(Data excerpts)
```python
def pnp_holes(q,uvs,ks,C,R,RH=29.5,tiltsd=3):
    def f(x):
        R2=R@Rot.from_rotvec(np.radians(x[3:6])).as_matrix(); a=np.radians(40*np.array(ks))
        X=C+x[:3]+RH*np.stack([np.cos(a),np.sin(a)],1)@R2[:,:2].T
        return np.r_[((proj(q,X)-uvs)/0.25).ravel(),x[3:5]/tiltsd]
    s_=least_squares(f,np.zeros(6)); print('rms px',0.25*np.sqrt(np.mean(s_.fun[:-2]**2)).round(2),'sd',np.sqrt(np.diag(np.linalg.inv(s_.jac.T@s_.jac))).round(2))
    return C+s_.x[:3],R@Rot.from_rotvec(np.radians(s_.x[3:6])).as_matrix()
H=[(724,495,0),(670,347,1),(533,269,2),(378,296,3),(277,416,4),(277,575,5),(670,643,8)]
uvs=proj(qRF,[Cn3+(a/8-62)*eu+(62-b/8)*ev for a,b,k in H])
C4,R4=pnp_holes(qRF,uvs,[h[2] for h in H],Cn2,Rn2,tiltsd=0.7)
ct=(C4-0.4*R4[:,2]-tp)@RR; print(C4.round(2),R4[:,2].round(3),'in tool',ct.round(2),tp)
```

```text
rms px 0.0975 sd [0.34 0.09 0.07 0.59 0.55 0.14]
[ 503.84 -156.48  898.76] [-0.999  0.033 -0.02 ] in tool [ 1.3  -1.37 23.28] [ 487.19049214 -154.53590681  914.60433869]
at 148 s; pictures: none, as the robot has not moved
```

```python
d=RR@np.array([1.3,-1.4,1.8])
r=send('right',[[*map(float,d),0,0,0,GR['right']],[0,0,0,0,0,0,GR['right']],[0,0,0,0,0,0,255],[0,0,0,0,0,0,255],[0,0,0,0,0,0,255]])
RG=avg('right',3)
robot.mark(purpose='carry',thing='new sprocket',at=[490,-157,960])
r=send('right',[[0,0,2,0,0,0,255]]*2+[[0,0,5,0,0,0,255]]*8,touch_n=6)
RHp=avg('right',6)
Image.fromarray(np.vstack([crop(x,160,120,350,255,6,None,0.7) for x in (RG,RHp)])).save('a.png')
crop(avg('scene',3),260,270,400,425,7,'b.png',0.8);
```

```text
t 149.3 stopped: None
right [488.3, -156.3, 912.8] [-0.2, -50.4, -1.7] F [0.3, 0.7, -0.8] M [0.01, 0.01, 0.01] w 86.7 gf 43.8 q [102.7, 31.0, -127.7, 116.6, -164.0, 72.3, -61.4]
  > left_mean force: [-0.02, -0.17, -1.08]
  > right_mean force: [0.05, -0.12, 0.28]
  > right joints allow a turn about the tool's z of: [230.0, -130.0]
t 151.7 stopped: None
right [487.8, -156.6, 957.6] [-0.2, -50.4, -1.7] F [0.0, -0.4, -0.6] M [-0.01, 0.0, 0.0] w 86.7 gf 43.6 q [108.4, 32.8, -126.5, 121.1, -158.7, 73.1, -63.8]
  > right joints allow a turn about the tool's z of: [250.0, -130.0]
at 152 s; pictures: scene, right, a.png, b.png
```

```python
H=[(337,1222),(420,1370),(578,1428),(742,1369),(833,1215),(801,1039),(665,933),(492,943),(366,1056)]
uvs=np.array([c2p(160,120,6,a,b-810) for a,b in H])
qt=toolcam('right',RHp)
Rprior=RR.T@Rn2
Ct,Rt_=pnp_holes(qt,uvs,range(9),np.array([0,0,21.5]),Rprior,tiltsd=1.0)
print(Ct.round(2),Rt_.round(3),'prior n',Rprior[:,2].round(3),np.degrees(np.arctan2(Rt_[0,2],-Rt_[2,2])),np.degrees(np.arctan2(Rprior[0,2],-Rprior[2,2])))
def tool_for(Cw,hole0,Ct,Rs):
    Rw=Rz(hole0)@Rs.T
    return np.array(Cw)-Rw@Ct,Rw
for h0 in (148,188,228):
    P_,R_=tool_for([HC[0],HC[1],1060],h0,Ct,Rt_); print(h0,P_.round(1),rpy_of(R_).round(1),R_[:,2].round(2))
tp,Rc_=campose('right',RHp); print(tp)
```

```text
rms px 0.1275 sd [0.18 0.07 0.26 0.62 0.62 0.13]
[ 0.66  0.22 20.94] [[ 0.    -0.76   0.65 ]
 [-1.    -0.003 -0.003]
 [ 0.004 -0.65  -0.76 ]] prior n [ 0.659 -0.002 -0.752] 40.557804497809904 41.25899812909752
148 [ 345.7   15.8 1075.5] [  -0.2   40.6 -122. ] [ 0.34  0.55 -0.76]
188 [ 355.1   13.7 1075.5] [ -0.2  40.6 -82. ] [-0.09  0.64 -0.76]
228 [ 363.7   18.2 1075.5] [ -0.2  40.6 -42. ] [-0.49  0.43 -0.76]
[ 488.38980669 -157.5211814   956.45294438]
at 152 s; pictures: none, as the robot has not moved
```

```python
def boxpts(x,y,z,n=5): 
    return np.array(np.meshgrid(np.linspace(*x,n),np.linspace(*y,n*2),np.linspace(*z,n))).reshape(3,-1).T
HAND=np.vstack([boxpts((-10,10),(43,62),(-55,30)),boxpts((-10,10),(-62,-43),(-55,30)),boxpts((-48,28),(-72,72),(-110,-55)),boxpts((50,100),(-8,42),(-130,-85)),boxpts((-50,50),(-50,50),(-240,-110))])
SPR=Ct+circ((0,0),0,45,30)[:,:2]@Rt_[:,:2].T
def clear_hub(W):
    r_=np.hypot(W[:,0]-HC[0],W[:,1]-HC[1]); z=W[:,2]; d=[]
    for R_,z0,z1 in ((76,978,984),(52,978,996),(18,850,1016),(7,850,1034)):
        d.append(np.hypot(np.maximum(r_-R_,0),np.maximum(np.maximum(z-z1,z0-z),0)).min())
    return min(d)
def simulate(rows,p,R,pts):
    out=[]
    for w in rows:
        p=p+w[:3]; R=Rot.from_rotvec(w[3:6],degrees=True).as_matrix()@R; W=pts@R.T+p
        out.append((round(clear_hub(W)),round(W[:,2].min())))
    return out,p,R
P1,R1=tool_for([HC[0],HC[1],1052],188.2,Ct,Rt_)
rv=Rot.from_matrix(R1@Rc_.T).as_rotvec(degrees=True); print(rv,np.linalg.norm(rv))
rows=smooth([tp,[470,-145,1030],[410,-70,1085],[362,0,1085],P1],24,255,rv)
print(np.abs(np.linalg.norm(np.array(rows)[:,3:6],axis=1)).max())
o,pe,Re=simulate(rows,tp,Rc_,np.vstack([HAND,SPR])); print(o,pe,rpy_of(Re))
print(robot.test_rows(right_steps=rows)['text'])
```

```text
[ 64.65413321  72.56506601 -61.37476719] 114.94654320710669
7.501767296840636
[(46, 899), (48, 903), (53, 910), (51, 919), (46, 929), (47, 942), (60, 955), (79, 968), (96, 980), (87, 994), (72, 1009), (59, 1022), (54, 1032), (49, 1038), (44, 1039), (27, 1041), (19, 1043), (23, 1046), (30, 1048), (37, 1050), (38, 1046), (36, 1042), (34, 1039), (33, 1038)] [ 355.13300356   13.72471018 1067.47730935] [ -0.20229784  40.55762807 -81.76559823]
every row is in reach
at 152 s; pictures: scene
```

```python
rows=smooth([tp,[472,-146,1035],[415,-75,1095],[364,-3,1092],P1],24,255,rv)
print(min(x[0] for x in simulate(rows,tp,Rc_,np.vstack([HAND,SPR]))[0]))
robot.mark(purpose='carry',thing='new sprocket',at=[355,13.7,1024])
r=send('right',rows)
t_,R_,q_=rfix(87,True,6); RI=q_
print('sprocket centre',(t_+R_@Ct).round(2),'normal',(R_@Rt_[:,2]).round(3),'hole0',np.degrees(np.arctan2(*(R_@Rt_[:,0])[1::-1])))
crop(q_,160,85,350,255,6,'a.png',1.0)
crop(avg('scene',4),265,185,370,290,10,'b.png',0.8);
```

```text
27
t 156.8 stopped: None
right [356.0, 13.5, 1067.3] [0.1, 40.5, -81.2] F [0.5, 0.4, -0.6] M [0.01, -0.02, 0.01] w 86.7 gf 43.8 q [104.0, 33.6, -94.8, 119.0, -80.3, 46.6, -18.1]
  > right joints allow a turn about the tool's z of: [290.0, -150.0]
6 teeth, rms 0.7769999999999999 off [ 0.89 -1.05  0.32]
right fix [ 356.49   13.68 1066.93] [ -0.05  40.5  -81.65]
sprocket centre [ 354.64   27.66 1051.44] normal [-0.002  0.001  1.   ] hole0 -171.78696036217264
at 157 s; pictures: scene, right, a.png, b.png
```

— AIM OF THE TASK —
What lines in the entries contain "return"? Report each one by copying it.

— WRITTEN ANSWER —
        return np.r_[((proj(q,X)-uvs)/0.25).ravel(),x[3:5]/tiltsd]
    return C+s_.x[:3],R@Rot.from_rotvec(np.radians(s_.x[3:6])).as_matrix()
    return np.array(Cw)-Rw@Ct,Rw
    return np.array(np.meshgrid(np.linspace(*x,n),np.linspace(*y,n*2),np.linspace(*z,n))).reshape(3,-1).T
    return min(d)
    return out,p,R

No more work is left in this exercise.